Very straight forward. Jv
Thank you for reading!
Very enlightening. I’ve checked off the points raised and would love to speak to a potential sales rep.
Please feel free to make an account if you don’t already have one. From there you can message reps directly!
“the price of the product should be $18.00. From there you figure out your margin. So if you want to make 35% ($6.30), the wholesale cost to B to B should be $24.30”
You math to calculate margin and your wholesale price is incorrect. The formula for figuring out Wholesale price given a Cost and margin % target is Cost ($18.00 / (1-target margin %)) = $18.00/ (1-.35) = $18.00/.65 = $27.69 ; Your Margin $ would be $27.69 – $18.00 = $9.69 ; Your margin % = $9.69/$27.69 = 35%
Thanks for taking the time to calculate that math. That quote comes from a sales rep, and was intended as a way to explain the concept of how pricing works, rather than the exact formula businesses should be basing their prices off of. I really appreciate your attention to detail though!
Great info!
Thanks!
From a rep’s point of view, you must be able to show that you are able to ship orders promptly and completely and that you stand behind your products. You also must pay an attractive commission and pay it on a regular basis.

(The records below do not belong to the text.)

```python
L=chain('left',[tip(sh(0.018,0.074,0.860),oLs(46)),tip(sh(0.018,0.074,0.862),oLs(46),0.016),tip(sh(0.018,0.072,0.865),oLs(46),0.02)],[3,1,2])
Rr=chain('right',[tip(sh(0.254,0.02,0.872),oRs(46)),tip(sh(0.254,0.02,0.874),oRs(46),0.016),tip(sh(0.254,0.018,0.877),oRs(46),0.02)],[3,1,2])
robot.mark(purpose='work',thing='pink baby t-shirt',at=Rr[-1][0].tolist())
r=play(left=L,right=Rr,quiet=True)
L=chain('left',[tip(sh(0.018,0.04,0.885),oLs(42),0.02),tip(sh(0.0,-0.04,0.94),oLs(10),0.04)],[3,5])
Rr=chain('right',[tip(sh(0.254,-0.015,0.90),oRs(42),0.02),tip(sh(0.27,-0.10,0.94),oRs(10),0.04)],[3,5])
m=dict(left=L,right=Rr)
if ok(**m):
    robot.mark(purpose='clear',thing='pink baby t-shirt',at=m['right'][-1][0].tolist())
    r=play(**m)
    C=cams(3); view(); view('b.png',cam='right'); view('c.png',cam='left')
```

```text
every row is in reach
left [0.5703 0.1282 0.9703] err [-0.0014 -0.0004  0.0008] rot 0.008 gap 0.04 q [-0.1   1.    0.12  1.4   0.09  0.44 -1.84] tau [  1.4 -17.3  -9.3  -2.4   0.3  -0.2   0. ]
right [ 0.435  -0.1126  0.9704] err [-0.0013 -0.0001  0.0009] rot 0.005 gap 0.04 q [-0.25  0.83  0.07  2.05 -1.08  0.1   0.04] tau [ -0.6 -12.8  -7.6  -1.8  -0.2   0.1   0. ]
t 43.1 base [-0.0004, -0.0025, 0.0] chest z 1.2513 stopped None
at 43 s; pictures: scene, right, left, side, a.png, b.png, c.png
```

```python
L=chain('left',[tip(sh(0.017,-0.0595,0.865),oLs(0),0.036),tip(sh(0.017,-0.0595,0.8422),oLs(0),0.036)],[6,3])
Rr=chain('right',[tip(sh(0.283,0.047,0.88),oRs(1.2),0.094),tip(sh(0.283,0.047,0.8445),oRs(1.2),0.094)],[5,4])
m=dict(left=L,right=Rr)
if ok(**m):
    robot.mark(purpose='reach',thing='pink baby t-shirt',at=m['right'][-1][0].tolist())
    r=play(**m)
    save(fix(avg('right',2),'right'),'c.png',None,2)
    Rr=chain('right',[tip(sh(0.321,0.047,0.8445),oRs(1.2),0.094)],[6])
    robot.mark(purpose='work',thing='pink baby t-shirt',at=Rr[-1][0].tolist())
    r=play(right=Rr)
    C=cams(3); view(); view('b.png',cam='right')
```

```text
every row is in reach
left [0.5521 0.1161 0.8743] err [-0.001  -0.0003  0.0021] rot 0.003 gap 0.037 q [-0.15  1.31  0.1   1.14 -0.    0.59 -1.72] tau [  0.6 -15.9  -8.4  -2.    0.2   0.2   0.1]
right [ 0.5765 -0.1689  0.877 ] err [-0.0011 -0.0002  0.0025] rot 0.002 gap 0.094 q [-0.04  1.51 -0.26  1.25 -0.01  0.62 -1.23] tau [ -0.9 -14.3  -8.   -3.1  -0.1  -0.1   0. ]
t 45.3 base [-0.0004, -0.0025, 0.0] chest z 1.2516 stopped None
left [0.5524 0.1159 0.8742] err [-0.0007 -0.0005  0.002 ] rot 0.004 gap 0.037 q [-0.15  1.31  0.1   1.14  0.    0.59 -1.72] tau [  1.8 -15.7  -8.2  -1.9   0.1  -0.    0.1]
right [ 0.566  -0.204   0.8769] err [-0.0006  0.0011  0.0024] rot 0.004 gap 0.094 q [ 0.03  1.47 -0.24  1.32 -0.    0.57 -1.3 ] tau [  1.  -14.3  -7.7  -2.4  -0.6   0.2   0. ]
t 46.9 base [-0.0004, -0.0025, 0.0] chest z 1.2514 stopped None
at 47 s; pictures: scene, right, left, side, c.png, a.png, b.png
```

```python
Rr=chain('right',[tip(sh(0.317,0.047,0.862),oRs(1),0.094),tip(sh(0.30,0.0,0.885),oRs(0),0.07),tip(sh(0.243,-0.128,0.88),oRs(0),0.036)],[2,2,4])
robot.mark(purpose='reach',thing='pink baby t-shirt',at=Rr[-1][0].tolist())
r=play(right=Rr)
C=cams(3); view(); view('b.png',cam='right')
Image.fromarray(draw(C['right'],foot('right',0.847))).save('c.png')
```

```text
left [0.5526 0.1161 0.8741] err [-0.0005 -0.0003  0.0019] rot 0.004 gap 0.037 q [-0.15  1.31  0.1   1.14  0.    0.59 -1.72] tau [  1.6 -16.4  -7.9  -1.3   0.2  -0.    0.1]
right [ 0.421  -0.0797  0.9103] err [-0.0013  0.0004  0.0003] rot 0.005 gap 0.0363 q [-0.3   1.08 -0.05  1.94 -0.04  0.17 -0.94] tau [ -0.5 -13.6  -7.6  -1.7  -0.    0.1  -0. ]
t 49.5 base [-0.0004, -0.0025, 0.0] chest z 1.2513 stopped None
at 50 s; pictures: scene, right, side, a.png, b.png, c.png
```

Good to know! Thanks for your comment!
Good info and pretty much spot-on. I think one major factor that is not listed is “Commission Structure”. How much does the rep get paid and how often?
It can be the most unique, innovative, “must-have” product but if there’s not enough of a commission for the Sales Agency, then we’re definitely not interested. Hate to make it sound like all we care about is making $, but it is sincerely a significant element of our decision-making process.
Mmm, that’s really good to know! Thanks!